2. The patch according to claim 1, wherein the adhesive is an
acrylic adhesive.
3. The patch according to claim 1, wherein the adhesive is a
hydroxyl group-containing acrylic adhesive.
4. The patch according to claim 1, wherein the adhesive is a rubber
adhesive.
5. The patch according to claim 1, wherein the adhesive composition
further comprises an organic acid or a salt thereof.
6. The patch according to claim 1, wherein the adhesive composition
further comprises an absorption enhancer.
7. The patch according to claim 2, wherein the adhesive composition
further comprises an organic acid or a salt thereof.
8. The patch according to claim 3, wherein the adhesive composition
further comprises an organic acid or a salt thereof.
9. The patch according to claim 4, wherein the adhesive composition
further comprises an organic acid or a salt thereof.
10. The patch according to claim 2, wherein the adhesive
composition further comprises an absorption enhancer.
11. The patch according to claim 3, wherein the adhesive
composition further comprises an absorption enhancer.
12. The patch according to claim 4, wherein the adhesive
composition further comprises an absorption enhancer.
13. The patch according to claim 5, wherein the adhesive
composition further comprises an absorption enhancer.
14. The patch according to claim 7, wherein the adhesive
composition further comprises an absorption enhancer.
15. The patch according to claim 8, wherein the adhesive
composition further comprises an absorption enhancer.

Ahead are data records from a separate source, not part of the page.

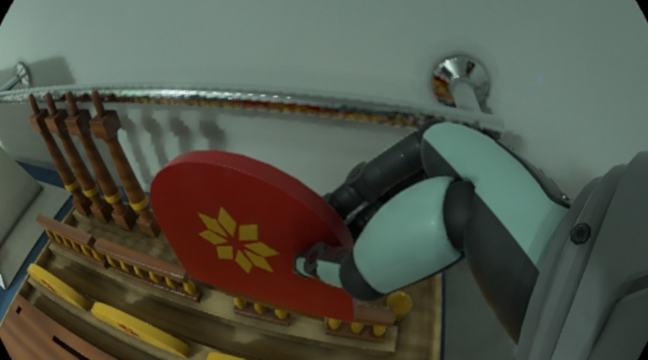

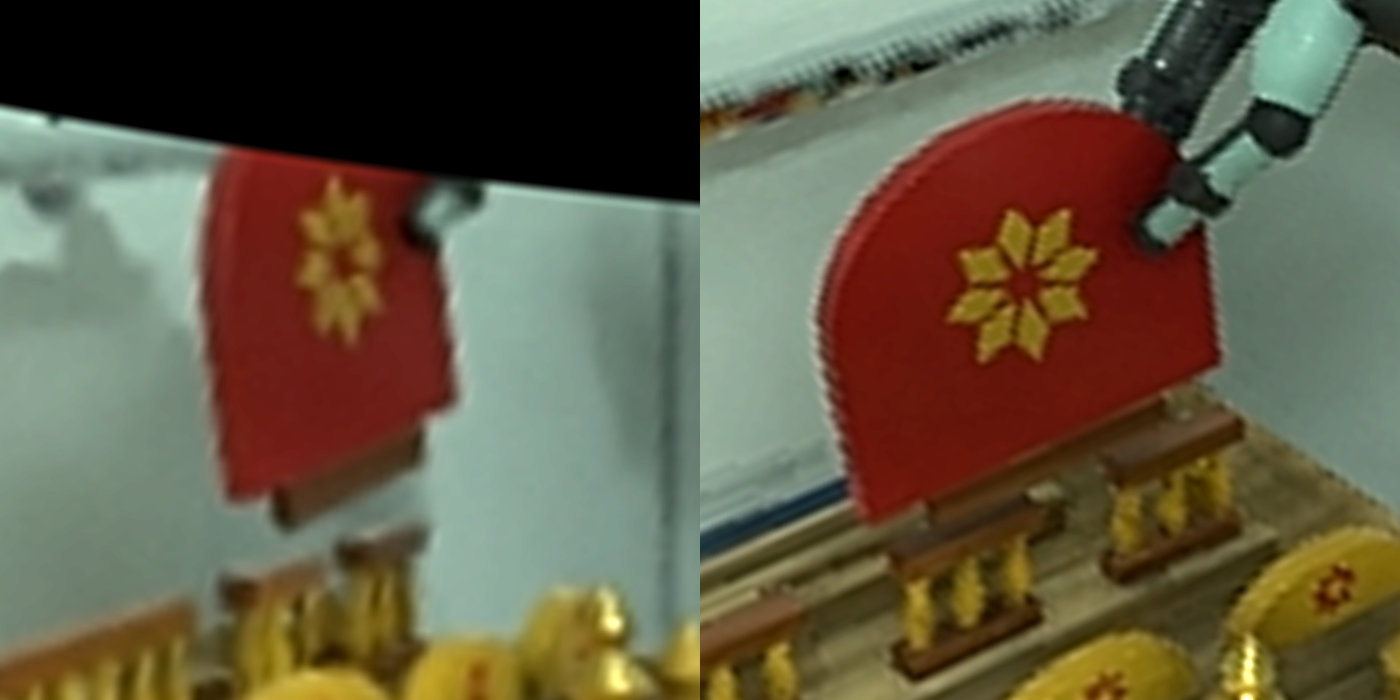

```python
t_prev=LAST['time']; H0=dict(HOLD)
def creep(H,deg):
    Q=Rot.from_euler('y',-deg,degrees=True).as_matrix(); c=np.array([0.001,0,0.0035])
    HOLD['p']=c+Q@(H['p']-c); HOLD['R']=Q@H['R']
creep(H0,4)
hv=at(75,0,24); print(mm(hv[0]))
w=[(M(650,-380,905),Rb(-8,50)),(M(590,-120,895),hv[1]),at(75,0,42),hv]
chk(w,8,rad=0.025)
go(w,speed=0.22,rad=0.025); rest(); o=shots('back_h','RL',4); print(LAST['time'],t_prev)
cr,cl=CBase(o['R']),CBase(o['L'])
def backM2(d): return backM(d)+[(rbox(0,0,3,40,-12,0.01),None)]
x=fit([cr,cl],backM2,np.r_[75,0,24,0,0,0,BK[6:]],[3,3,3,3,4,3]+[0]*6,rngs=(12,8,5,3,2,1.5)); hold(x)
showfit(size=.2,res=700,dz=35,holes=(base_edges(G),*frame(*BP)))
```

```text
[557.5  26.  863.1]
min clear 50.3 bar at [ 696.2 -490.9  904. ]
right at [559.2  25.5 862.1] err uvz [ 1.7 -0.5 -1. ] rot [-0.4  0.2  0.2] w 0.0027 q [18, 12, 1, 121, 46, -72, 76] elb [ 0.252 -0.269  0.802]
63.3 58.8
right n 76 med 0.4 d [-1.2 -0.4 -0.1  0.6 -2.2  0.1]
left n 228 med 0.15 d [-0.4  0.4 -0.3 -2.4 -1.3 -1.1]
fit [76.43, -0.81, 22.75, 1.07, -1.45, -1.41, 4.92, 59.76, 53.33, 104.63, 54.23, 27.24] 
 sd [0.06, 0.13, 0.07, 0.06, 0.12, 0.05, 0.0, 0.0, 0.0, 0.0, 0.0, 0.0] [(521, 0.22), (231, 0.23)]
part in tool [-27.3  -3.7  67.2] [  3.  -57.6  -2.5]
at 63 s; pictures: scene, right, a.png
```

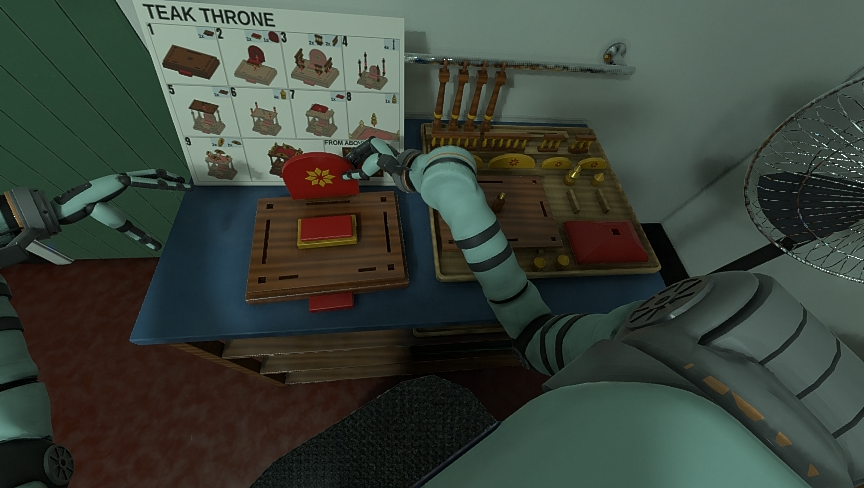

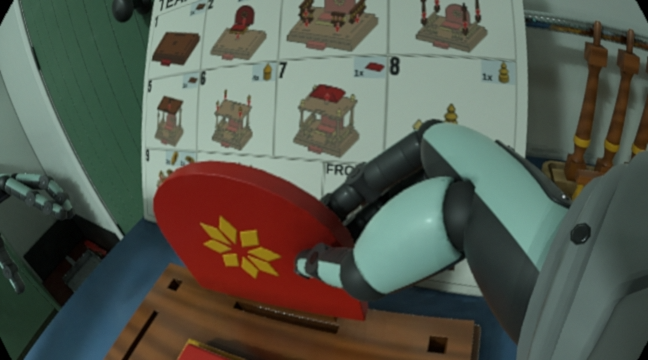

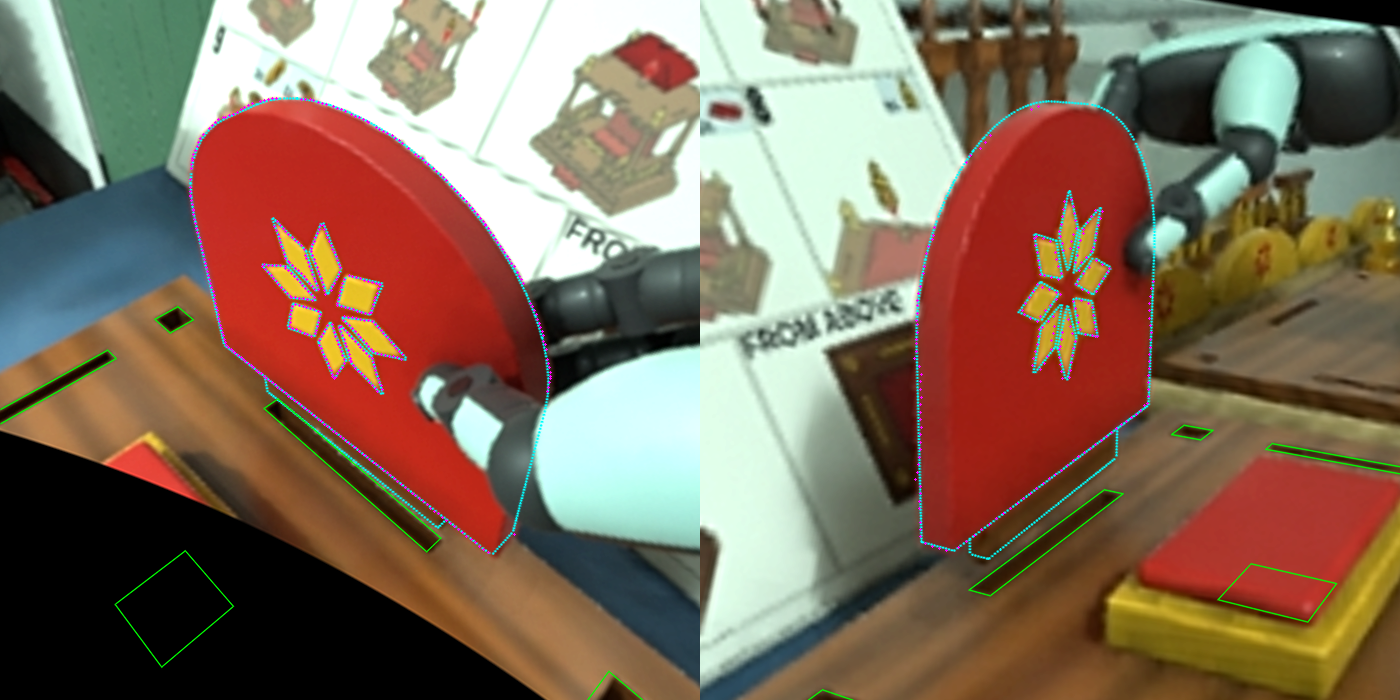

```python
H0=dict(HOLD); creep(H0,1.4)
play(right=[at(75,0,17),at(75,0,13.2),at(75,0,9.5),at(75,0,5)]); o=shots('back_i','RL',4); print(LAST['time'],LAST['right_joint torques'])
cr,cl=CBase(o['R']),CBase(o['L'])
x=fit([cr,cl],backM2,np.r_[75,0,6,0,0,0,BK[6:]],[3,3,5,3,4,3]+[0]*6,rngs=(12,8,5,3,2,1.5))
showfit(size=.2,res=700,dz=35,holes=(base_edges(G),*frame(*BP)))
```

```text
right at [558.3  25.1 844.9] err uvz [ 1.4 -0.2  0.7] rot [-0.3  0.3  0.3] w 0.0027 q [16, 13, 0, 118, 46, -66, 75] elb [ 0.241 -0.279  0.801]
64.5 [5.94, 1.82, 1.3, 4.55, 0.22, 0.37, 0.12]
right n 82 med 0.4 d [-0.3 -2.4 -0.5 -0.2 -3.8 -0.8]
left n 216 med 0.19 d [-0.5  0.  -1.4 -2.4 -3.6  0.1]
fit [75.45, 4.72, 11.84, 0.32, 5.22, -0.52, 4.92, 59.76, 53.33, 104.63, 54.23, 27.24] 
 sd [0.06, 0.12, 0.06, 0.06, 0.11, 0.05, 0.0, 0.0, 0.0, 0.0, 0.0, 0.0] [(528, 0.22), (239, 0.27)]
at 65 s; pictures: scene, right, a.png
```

16. The patch according to claim 9, wherein the adhesive
composition further comprises an absorption enhancer.
Description
TECHNICAL FIELD
[0001] The present invention relates to patches.
BACKGROUND ART
[0002] Cytisine is a partial agonist binding to nicotinic
acetylcholine receptor subtype (14132 with high affinity. Cytisine
has been used in the former socialist economy countries for the
purpose of smoking cessation. Cytisine is administrated 6 times per
day in the form of a tablet (for example, Non Patent Literature
1).
CITATION LIST
Non Patent Literature
[0003] Non Patent Literature 1: The New England Journal of
Medicine, 2011, Vol. 365, p. 1193-1200
SUMMARY OF INVENTION
Technical Problem
[0004] The cytisine tablet requires oral administration 6 times per
day, which is not preferred in view of compliance of patients.
[0005] Then, an object of the present invention is to provide a
patch having good releasing property of cytisine from an adhesive
layer, and enabling reduction in the number of administrations of
cytisine per day.
Solution to Problem
[0006] The present invention provides a patch comprising a support,
and an adhesive layer disposed on at least one surface of the
support and formed of an adhesive composition comprising a drug and
an adhesive, wherein the drug is cytisine or a salt thereof, and
the adhesive composition has an acid value of 10 or less.

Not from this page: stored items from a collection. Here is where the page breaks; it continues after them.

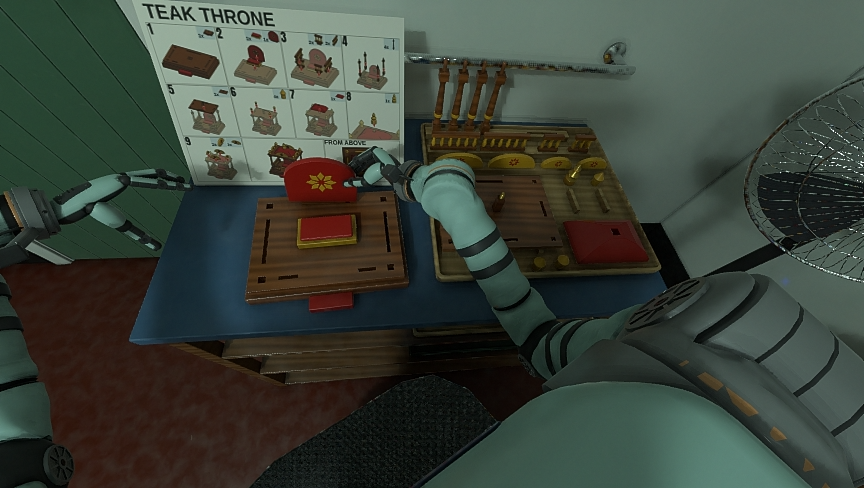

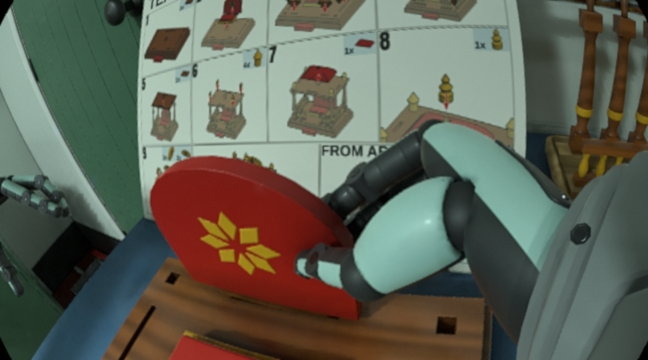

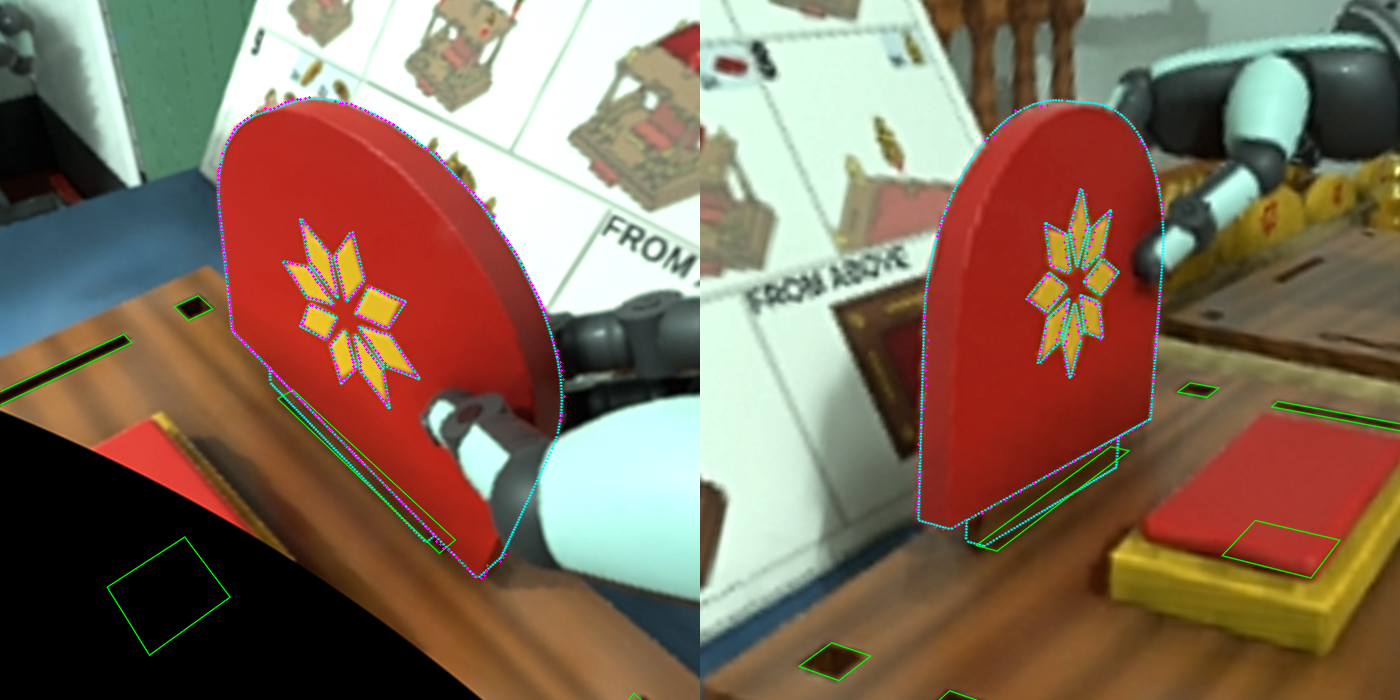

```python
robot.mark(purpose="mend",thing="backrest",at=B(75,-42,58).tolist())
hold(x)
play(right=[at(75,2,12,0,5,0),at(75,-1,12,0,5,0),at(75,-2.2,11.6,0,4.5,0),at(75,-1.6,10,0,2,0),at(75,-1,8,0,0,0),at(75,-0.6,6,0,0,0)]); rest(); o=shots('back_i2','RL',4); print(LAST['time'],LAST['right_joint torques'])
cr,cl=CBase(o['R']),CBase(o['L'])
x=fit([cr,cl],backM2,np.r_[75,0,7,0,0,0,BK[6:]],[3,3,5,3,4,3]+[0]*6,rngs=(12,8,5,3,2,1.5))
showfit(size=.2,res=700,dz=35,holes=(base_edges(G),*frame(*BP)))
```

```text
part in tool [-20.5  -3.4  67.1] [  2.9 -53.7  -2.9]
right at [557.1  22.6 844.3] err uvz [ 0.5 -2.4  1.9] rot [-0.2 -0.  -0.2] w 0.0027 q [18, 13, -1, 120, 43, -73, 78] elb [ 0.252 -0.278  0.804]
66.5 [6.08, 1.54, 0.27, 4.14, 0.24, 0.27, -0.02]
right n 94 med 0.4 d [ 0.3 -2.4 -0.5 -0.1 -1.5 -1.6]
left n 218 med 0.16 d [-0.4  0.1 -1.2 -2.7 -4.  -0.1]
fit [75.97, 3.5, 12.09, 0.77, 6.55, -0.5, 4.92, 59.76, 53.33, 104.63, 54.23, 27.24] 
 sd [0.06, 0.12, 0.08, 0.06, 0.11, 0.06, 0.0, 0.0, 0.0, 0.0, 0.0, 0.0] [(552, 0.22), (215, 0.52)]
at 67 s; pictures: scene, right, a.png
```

[0007] The patch according to the present invention has not only
good property of releasing cytisine from the adhesive layer
(releasing property), but also high stability of cytisine in the
adhesive layer and high skin permeability of cytisine. Accordingly,
the number of administrations of cytisine per day can be reduced,
which improves compliance of patients.
[0008] In the patch according to the present invention, the
adhesive may be an acrylic adhesive. If the adhesive is the acrylic
adhesive, the releasing property of cytisine from the adhesive
layer and the skin permeability of cytisine are enhanced. Among
these acrylic adhesives, if a hydroxyl group-containing acrylic
adhesive is used, enhancement in releasing property of cytisine
from the adhesive layer is remarkable.
[0009] In the patch according to the present invention, the
adhesive may be a rubber adhesive. If the adhesive is the rubber
adhesive, the stability of cytisine in the adhesive layer is
enhanced. The term "rubber adhesive" indicates "adhesive containing
a homo- or copolymer of monomer having a conjugated double bond."
If an organic acid or a salt thereof is comprised in the adhesive
composition, the releasing property of cytisine from the adhesive
layer is more significantly enhanced.
[0010] In the patch according to the present invention, the
adhesive composition may further comprise an absorption enhancer.
If the absorption enhancer is comprised in the adhesive
composition, the skin permeability of cytisine is enhanced.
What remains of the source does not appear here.